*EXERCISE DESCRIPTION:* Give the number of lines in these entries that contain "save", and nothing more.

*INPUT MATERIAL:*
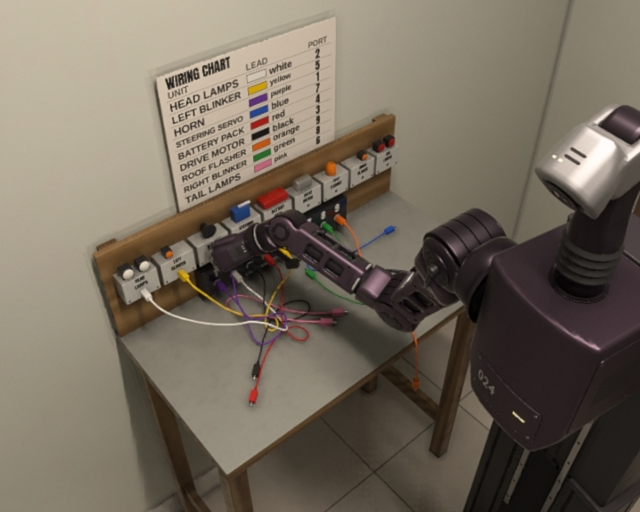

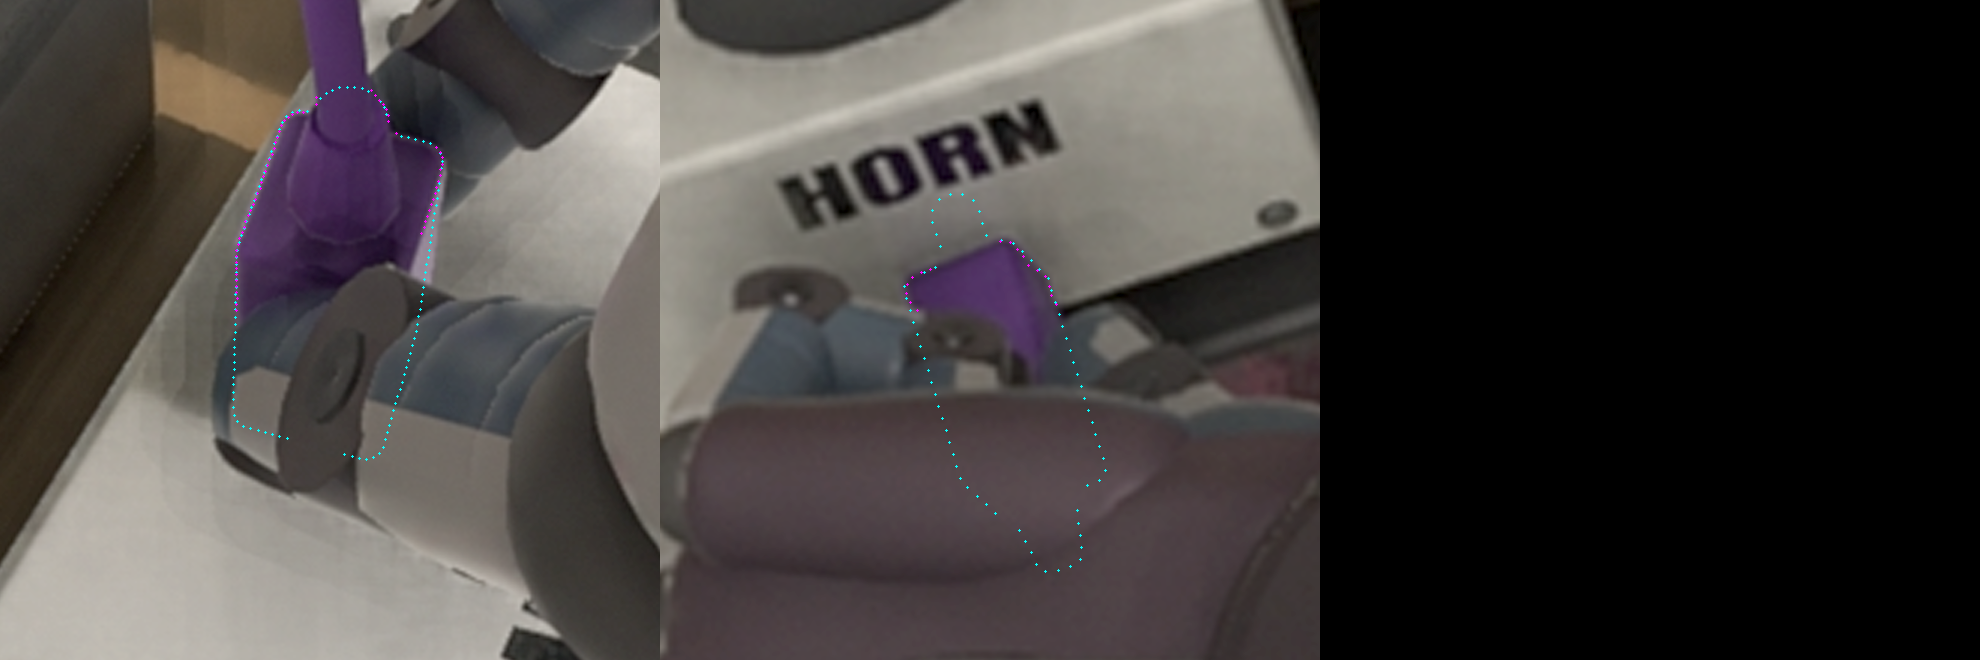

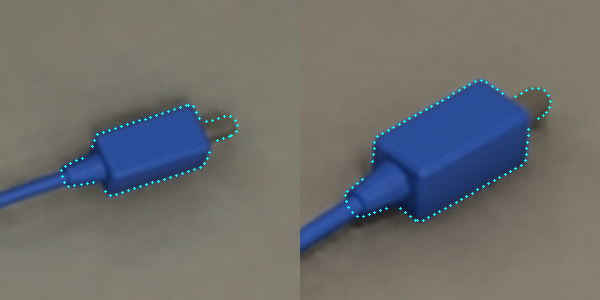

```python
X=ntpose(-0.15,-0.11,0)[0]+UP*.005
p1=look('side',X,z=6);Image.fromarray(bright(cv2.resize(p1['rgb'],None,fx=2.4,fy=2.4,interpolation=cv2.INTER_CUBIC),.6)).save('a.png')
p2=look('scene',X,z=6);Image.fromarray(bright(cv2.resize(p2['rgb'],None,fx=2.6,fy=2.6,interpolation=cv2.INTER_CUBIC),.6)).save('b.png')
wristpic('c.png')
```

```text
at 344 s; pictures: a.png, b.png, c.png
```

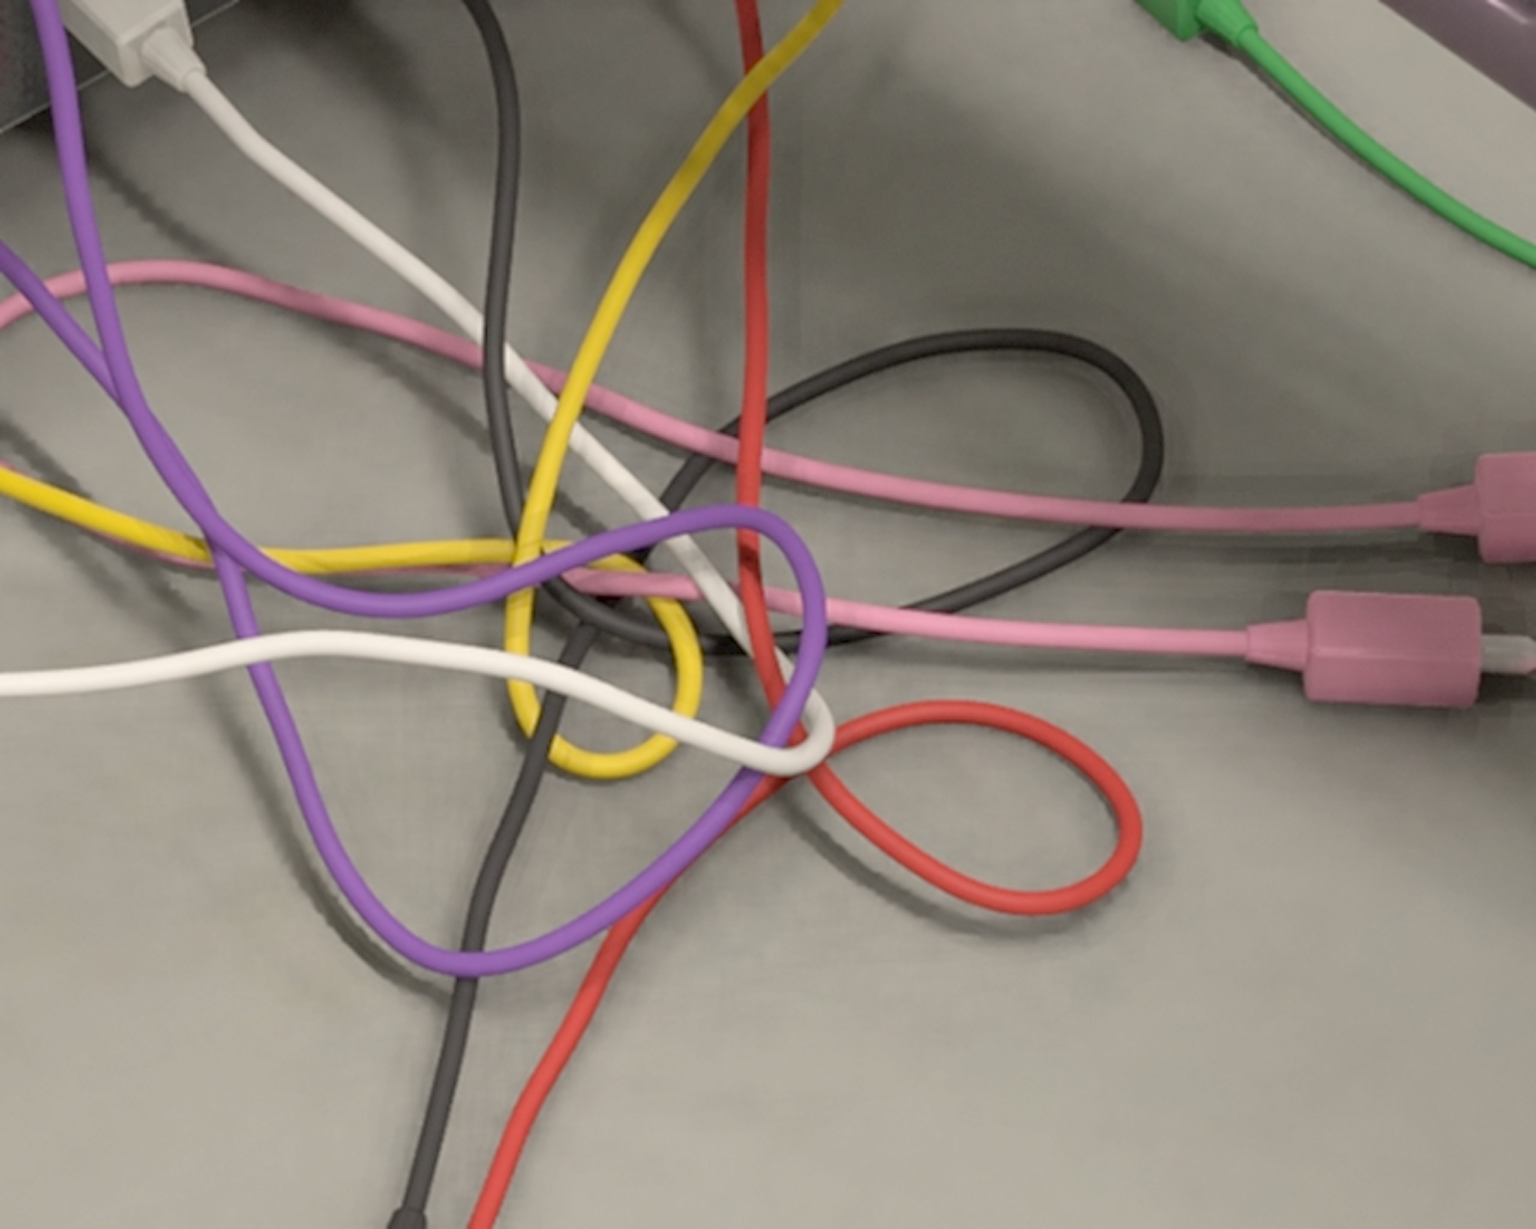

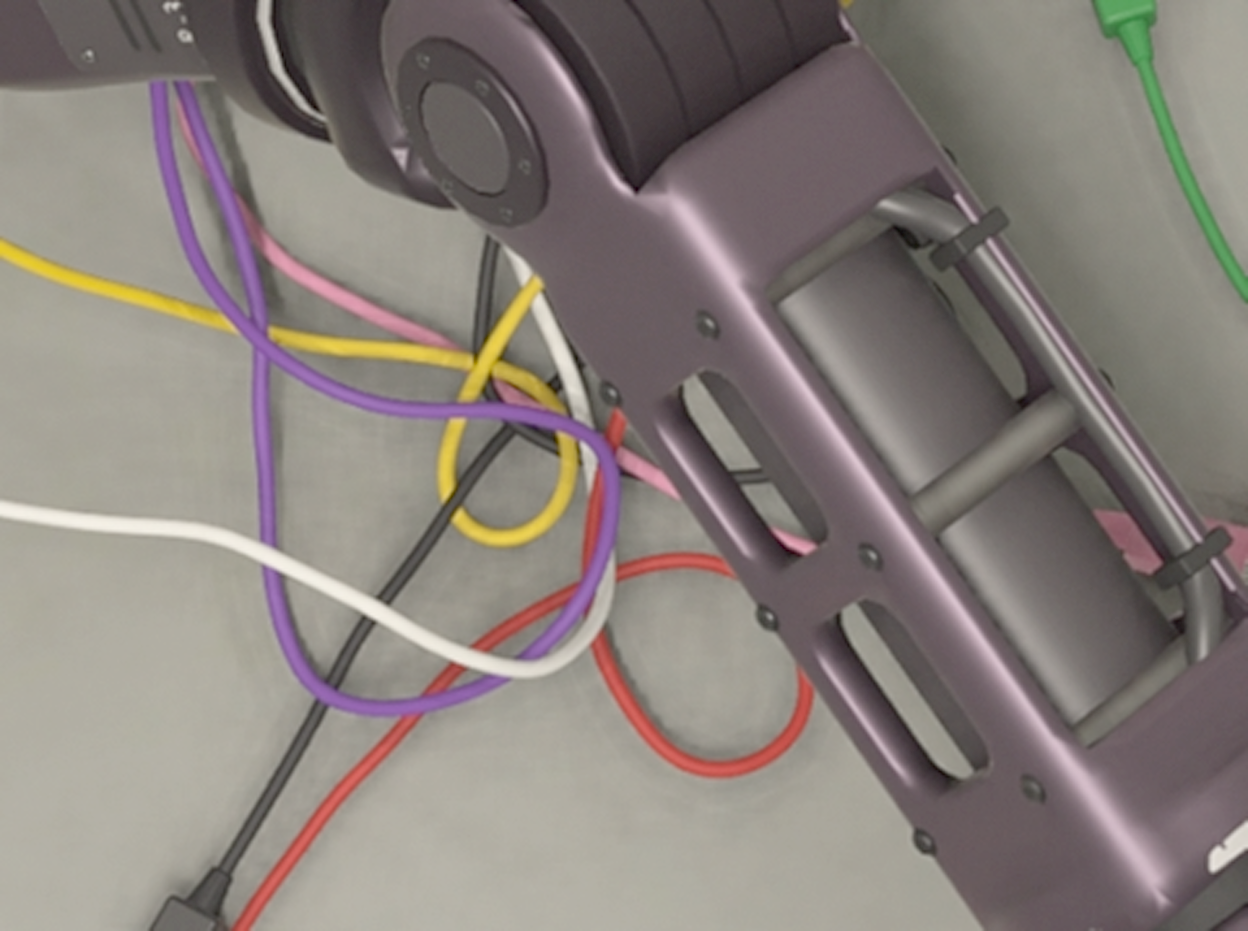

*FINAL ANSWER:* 2